Diaspora (Commonwealth Union) _ Senegal’s Prime Minister, Ousmane Sonko, recently revived a proposal to establish a bank specifically for the Senegalese diaspora. This initiative is designed to channel the substantial remittances sent by Senegalese expatriates into impactful and sustainable development projects, as reported by Ecofin agency.
The Senegalese diaspora sends over $2.9 billion back home annually, which constitutes around 12% of the country’s GDP. This figure surpasses both foreign direct investment (FDI) and public development aid. Speaking in Matam, a city approximately 620 miles from Dakar, Sonko highlighted that the proposed diaspora bank would enable better management of these financial flows. “Under President Bassirou Diomaye Faye’s program, we plan to launch a bank for the diaspora. They transfer around 1,500 billion CFA francs each year, more than the public aid received,” Sonko remarked, referencing the $1.4 billion in aid received in 2021.
Remittances play a crucial role in providing foreign currency for Senegal, heavily relied upon to support the national economy. In 2023, these transfers reached $2.9 billion, as reported by the World Bank. This amount is significantly higher than the $2 billion in foreign direct investments, which are more volatile and susceptible to global economic fluctuations. Remarkably, remittances remained relatively stable even during the COVID-19 pandemic.

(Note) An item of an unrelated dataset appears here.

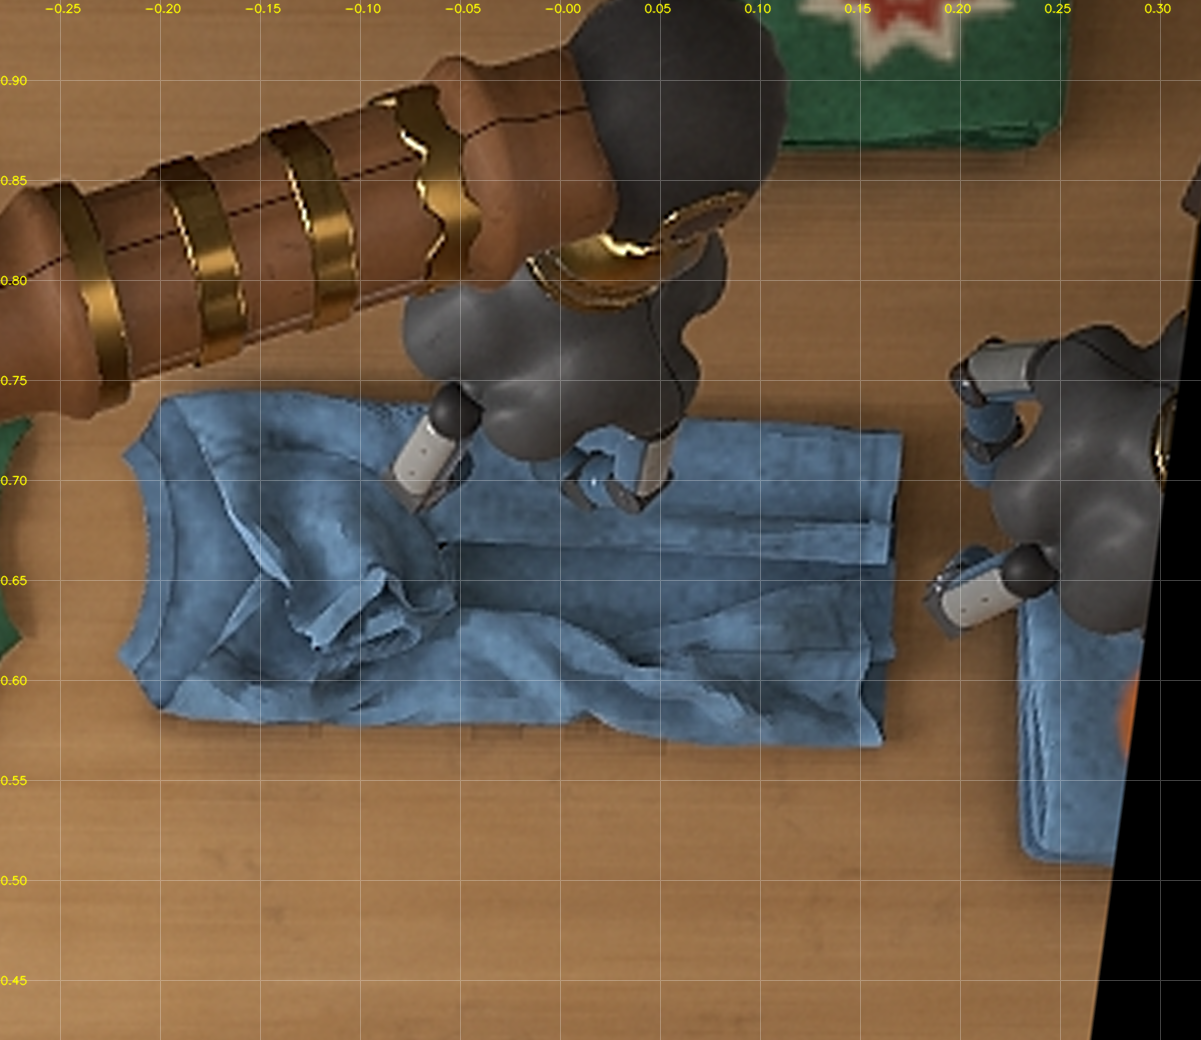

Currently, most of the funds sent by the diaspora are used for immediate needs such as food, housing, and education. The government now seeks to redirect these resources toward more sustainable projects, including small and medium-sized enterprises (SMEs), real estate, and social infrastructure.
A key objective of the new diaspora bank is to reduce the high costs associated with money transfers. Despite advances in digital technology, these costs remain substantial. The World Bank notes that the average fee for sending $200 to sub-Saharan Africa was 6.4% in late 2023, well above the Sustainable Development Goals’ target of 3%. Traditional banking methods accounted for higher fees, averaging 7%, compared to 5% for digital transfer methods in 2023.
The proposed diaspora bank could also help formalize these financial flows and leverage them for economic development. Nearly 60% of Senegalese SMEs, which constitute 90% of the economy and generate 60% of jobs, face challenges accessing credit. The new bank would offer loans at favorable rates to support entrepreneurial initiatives and social infrastructure projects.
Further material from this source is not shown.